Abstract

While outdoor advertisements are common features within towns and cities, they may reinforce social inequalities in health. Vulnerable populations in deprived areas may have greater exposure to fast food, gambling and alcohol advertisements, which may encourage their consumption. Understanding who is exposed and evaluating potential policy restrictions requires a substantial manual data collection effort. To address this problem we develop a deep learning workflow to automatically extract and classify unhealthy advertisements from street-level images. We introduce the Liverpool {360}^{circ } Street View (LIV360SV) dataset for evaluating our workflow. The dataset contains 25,349, 360 degree, street-level images collected via cycling with a GoPro Fusion camera, recorded Jan 14th–18th 2020. 10,106 advertisements were identified and classified as food (1335), alcohol (217), gambling (149) and other (8405). We find evidence of social inequalities with a larger proportion of food advertisements located within deprived areas and those frequented by students.

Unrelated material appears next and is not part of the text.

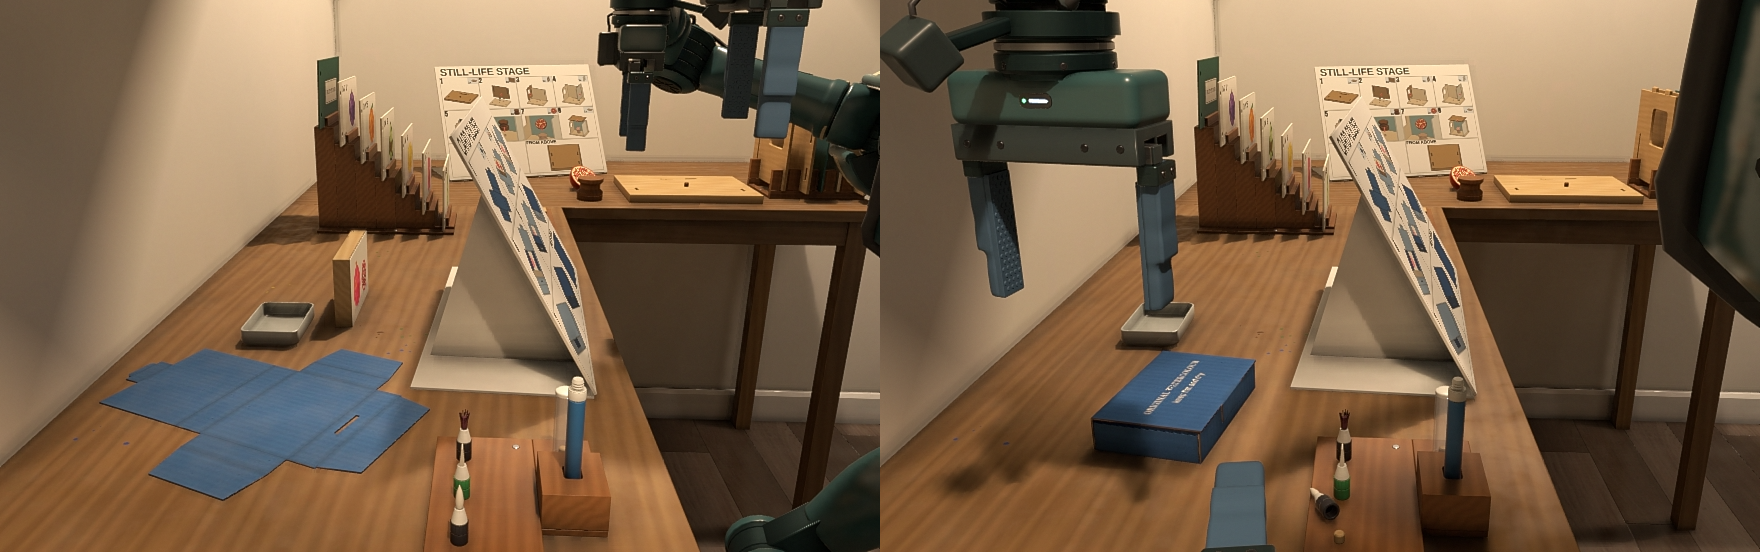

Our project presents a novel implementation for the incidental classification of street view images for identifying unhealthy advertisements, providing a means through which to identify areas that can benefit from tougher advertisement restriction policies for tackling social inequalities.

Highlights

  • The impact of unhealthy advertisements.The Commercial Determinants of Health (CDoH), defined here as the processes where private organisations prioritise profit over public health, are powerful drivers of trends in non-communicable diseases and health i­nequalities[14,15]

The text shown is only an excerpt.